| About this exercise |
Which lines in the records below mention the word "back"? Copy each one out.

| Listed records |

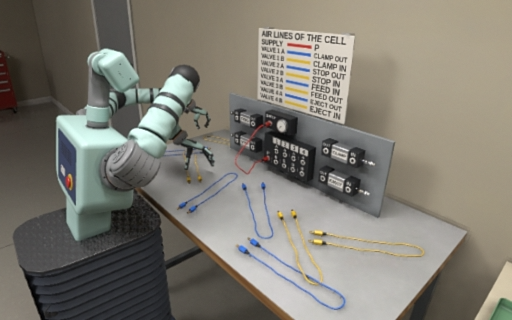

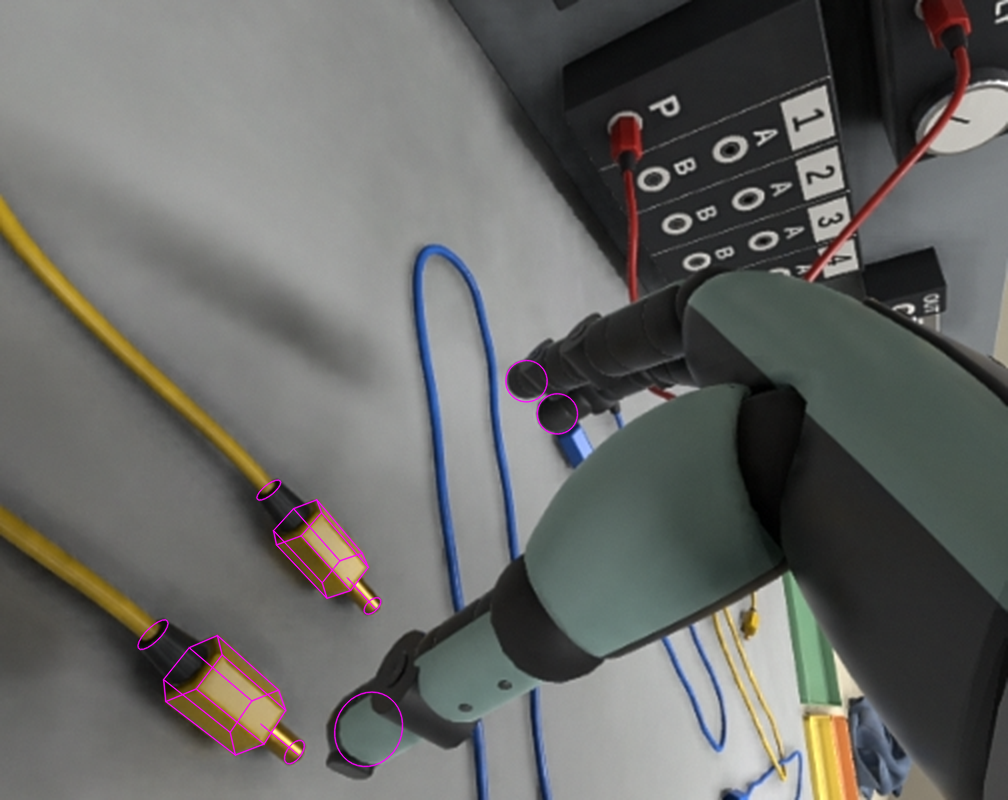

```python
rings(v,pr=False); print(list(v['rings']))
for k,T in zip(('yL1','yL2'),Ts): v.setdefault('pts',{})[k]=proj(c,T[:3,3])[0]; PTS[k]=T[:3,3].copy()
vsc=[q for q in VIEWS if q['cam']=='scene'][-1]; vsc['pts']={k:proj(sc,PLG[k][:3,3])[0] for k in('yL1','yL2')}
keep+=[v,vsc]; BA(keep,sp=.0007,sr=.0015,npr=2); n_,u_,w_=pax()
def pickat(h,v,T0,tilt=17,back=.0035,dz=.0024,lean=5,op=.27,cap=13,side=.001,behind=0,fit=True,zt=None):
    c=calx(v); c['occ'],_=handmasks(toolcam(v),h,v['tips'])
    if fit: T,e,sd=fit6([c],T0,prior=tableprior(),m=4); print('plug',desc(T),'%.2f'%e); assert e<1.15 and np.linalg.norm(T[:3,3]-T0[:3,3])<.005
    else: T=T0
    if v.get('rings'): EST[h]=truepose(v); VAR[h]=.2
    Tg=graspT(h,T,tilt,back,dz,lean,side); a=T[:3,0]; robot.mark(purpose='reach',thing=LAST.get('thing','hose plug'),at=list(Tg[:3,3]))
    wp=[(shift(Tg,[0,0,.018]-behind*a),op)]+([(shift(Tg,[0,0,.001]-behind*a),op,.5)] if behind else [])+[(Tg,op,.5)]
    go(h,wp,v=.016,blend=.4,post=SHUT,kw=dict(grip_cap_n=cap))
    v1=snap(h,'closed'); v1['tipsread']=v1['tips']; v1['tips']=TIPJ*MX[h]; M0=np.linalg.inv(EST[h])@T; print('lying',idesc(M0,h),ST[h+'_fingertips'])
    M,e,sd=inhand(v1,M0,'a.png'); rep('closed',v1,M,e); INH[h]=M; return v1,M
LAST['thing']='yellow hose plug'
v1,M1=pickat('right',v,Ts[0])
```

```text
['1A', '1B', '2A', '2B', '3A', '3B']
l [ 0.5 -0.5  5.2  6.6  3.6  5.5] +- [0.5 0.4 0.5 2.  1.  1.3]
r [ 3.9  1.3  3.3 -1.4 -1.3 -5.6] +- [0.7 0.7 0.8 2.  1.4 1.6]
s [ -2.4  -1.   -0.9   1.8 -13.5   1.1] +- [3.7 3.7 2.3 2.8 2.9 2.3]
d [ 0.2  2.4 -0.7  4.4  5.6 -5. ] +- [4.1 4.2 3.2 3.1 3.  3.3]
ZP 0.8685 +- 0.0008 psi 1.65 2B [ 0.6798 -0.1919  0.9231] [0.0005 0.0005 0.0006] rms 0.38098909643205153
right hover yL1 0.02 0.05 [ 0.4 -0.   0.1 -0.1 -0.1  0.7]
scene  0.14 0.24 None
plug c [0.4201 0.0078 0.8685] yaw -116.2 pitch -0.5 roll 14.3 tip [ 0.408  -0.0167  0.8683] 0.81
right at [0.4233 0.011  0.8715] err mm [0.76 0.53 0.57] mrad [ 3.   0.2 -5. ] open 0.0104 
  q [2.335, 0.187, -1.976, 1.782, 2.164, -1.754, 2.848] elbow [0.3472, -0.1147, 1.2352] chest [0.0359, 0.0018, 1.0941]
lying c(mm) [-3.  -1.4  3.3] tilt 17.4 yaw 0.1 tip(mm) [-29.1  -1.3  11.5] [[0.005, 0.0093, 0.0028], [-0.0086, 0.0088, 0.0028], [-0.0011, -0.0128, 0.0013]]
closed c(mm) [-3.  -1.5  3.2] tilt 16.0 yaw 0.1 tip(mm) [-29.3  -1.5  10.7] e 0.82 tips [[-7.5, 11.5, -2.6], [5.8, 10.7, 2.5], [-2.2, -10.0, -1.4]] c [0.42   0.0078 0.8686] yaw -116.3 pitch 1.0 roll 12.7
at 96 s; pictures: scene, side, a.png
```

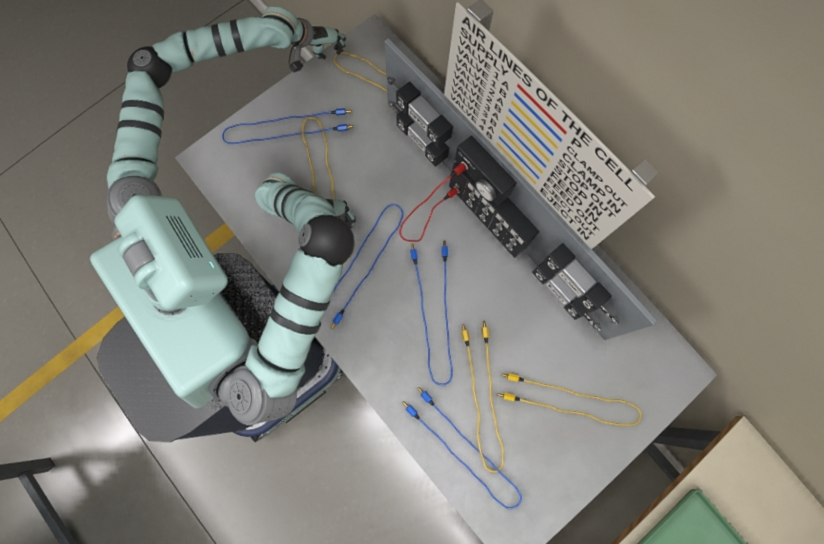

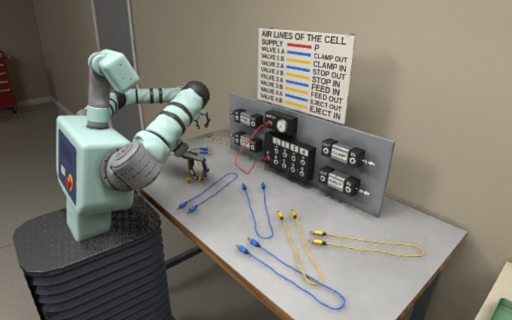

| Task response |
def pickat(h,v,T0,tilt=17,back=.0035,dz=.0024,lean=5,op=.27,cap=13,side=.001,behind=0,fit=True,zt=None):
    Tg=graspT(h,T,tilt,back,dz,lean,side); a=T[:3,0]; robot.mark(purpose='reach',thing=LAST.get('thing','hose plug'),at=list(Tg[:3,3]))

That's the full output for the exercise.